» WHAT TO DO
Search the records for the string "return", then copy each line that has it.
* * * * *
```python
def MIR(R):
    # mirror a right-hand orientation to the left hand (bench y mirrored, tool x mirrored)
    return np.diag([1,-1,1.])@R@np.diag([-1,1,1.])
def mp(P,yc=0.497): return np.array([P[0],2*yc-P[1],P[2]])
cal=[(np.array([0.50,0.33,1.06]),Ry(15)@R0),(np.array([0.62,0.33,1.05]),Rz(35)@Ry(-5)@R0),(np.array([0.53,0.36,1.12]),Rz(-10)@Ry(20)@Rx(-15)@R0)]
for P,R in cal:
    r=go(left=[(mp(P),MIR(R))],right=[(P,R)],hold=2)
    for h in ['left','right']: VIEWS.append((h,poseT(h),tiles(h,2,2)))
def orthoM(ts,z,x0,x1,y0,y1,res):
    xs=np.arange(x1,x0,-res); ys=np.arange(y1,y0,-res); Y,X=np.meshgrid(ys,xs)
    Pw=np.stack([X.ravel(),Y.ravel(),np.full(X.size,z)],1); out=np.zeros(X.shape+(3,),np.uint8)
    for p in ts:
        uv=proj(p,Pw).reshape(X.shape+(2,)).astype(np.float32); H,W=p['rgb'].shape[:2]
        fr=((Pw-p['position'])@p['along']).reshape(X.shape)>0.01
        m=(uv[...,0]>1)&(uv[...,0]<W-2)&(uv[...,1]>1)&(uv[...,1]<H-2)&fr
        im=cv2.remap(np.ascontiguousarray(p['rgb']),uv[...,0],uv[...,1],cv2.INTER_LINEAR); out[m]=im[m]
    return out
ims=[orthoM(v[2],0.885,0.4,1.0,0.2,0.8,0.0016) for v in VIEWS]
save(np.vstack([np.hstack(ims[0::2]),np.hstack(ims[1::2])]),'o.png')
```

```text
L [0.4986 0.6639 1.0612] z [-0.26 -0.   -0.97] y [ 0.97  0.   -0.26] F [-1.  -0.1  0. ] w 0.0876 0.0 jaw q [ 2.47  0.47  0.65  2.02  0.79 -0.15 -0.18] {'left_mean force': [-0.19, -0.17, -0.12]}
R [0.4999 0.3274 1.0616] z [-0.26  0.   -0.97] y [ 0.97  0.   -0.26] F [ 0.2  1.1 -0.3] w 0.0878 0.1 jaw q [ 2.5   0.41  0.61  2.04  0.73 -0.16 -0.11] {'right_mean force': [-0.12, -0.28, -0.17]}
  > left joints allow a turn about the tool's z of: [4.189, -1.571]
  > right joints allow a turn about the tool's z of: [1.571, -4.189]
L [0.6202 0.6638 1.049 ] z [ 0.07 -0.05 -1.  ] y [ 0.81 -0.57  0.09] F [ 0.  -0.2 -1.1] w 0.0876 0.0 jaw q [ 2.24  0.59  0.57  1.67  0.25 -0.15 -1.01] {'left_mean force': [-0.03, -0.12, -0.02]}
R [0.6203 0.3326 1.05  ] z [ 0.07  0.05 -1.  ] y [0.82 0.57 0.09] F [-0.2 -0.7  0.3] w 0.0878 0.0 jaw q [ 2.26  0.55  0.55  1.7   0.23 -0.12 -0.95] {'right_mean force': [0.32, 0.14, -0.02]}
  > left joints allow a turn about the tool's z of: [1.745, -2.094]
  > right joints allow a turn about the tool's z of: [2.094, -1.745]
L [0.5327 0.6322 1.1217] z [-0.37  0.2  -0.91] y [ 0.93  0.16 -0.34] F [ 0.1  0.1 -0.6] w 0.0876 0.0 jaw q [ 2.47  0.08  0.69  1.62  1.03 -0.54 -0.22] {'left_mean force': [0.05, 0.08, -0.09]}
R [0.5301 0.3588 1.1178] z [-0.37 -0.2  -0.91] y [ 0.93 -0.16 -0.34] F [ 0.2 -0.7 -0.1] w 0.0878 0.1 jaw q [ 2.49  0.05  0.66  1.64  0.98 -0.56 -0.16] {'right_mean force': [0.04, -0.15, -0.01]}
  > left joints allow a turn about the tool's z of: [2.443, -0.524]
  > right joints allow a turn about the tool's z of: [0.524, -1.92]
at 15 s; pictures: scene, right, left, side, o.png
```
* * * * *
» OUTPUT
    return np.diag([1,-1,1.])@R@np.diag([-1,1,1.])
def mp(P,yc=0.497): return np.array([P[0],2*yc-P[1],P[2]])
    return out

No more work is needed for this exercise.